Jennifer Iris Rachel Montagu (born 20 March 1931) is a British art historian with emphasis in the study of Italian Baroque sculpture.

==Early life==
Montagu is a daughter of Ewen Montagu, a British judge, writer and Naval intelligence officer, and granddaughter of painter Solomon J. Solomon.

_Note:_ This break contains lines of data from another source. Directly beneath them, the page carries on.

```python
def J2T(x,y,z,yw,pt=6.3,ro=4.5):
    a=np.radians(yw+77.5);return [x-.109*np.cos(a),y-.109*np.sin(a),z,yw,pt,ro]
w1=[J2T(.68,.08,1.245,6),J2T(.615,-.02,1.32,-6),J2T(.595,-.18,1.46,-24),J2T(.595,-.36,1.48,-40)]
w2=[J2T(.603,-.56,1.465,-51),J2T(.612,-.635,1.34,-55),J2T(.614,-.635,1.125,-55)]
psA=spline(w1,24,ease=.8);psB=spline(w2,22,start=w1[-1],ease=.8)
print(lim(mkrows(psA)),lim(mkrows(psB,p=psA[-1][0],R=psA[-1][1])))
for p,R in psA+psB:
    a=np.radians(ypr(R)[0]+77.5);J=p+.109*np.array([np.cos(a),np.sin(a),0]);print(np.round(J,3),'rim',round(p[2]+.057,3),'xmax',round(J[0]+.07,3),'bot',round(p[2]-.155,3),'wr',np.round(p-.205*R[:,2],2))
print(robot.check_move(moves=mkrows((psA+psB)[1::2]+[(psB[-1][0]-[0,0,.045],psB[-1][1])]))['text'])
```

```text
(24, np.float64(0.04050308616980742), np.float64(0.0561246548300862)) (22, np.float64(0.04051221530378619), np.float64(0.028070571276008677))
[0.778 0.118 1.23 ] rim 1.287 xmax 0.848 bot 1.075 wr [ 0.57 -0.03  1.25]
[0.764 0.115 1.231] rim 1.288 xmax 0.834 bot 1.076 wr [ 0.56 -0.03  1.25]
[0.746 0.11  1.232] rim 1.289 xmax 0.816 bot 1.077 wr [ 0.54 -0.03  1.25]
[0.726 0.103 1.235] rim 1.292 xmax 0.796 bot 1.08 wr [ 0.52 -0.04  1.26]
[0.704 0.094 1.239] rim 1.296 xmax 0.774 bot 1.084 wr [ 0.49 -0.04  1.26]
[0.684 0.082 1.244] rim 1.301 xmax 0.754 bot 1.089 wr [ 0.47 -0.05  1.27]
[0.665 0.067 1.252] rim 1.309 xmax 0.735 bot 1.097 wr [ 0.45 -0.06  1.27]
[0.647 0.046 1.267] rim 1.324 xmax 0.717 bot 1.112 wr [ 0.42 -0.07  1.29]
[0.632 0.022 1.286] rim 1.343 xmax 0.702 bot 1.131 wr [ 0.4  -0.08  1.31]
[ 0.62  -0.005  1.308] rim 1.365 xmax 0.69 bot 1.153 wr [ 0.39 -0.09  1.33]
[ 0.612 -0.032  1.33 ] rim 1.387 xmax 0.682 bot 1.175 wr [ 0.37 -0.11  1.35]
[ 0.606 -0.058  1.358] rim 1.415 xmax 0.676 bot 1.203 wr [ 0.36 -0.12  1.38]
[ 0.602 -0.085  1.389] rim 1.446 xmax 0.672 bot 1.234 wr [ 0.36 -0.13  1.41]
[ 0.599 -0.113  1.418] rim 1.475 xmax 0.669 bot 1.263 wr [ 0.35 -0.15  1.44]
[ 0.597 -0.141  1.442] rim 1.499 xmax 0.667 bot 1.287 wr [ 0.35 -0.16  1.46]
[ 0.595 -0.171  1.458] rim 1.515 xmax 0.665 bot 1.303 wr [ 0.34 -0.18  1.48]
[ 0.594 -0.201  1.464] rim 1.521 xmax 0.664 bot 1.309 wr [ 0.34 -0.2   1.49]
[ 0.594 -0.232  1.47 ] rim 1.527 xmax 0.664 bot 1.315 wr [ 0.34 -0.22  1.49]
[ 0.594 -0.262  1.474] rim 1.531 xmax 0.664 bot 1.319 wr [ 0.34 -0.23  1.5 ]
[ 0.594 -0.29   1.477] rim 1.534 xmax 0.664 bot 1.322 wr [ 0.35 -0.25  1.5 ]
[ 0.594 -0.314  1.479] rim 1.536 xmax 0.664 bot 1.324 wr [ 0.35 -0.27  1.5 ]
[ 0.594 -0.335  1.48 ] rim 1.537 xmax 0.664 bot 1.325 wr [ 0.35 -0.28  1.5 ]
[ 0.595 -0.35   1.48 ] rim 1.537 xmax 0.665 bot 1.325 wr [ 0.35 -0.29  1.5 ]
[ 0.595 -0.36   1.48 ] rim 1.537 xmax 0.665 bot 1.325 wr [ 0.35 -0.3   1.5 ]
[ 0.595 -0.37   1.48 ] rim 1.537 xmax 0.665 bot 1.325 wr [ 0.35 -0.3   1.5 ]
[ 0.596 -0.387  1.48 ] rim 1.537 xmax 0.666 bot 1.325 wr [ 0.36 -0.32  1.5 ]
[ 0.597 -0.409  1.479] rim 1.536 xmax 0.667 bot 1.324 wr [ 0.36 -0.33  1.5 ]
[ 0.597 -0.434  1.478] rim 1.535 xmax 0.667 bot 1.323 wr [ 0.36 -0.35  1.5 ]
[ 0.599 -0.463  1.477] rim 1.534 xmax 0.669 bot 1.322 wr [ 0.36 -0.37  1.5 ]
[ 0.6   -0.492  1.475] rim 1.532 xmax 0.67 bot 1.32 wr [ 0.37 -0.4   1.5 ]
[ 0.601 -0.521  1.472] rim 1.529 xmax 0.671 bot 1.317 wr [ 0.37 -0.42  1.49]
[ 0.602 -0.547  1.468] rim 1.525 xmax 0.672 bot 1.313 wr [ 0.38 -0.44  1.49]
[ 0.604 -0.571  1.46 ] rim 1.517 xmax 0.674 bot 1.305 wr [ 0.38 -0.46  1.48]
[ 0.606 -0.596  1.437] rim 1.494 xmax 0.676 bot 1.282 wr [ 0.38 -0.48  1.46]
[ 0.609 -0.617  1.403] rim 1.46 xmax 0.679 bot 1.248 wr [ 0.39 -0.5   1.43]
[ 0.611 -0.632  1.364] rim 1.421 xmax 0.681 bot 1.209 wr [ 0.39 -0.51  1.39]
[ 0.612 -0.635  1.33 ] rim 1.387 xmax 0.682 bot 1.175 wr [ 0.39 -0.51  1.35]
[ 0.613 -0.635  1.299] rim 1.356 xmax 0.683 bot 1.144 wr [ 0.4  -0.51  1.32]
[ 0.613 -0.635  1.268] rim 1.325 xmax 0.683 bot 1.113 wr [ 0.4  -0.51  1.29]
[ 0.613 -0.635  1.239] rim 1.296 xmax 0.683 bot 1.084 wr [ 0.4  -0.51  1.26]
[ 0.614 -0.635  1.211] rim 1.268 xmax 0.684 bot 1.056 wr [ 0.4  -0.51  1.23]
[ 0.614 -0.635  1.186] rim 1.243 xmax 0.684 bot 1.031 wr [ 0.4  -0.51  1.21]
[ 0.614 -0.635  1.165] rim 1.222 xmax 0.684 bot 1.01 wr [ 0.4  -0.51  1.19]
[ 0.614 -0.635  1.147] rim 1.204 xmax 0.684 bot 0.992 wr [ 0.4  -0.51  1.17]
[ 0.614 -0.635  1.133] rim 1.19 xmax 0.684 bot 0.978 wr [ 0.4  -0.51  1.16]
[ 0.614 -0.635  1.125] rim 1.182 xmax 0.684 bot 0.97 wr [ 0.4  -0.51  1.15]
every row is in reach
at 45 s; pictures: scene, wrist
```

She was educated at Brearley School, New York, Benenden School, Kent, and Lady Margaret Hall, Oxford, where she gained a BA in PPE, then studied under Ernst Gombrich at the Warburg Institute, London, where she received her PhD degree.

==Career==
Montagu lectured in History of Art at Reading University 1958–64, then was assistant Curator 1964–71, and Curator 1971–91, of the Photographic Collection at the Warburg Institute. She was Slade Professor of Fine Art and fellow of Jesus College, Cambridge, 1980–81. She was Andrew W. Mellon Lecturer at the National Gallery of Art, Washington, in 1991 and Invited Professor at the Collège de France, Paris in 1994. She was a trustee of the Wallace Collection, 1989–2001 and of the British Museum,1994–2001.

==Publications==
- Bronzes, Weidenfeld and Nicolson, London, 1963. ISBN 0706400372
- Alessandro Algardi, Yale University Press 1985. ISBN 0300031734
- Roman Baroque Sculpture : The Industry of Art, Yale University Press, 1989. ISBN 0300043929
- The Expression of the Passions, Yale University Press, 1994 (originally presented as the author's doctoral thesis, Warburg Institute, 1959). ISBN 0300058918
- Gold, Silver and Bronze: Metal Sculpture of the Roman Baroque, (A.W. Mellon Lectures in the Fine Arts; Bollingen series 39), Princeton University Press, 1996. ISBN 0691027366

==Honours==
In 1990, Montagu delivered the annual A. W. Mellon Lectures in the Fine Arts at the National Gallery of Art. Montagu was appointed LVO "for services to the Royal Collection" in 2006 and CBE "for services to Art History" in 2012. She is an honorary fellow of her alma mater, Lady Margaret Hall, Oxford, and of the Warburg Institute. She has been honoured in France as a Chevalier of the Légion d’honneur and a Commander of the Ordre des Arts et des Lettres, and in Italy as an Officer of the Order of Merit of the Italian Republic.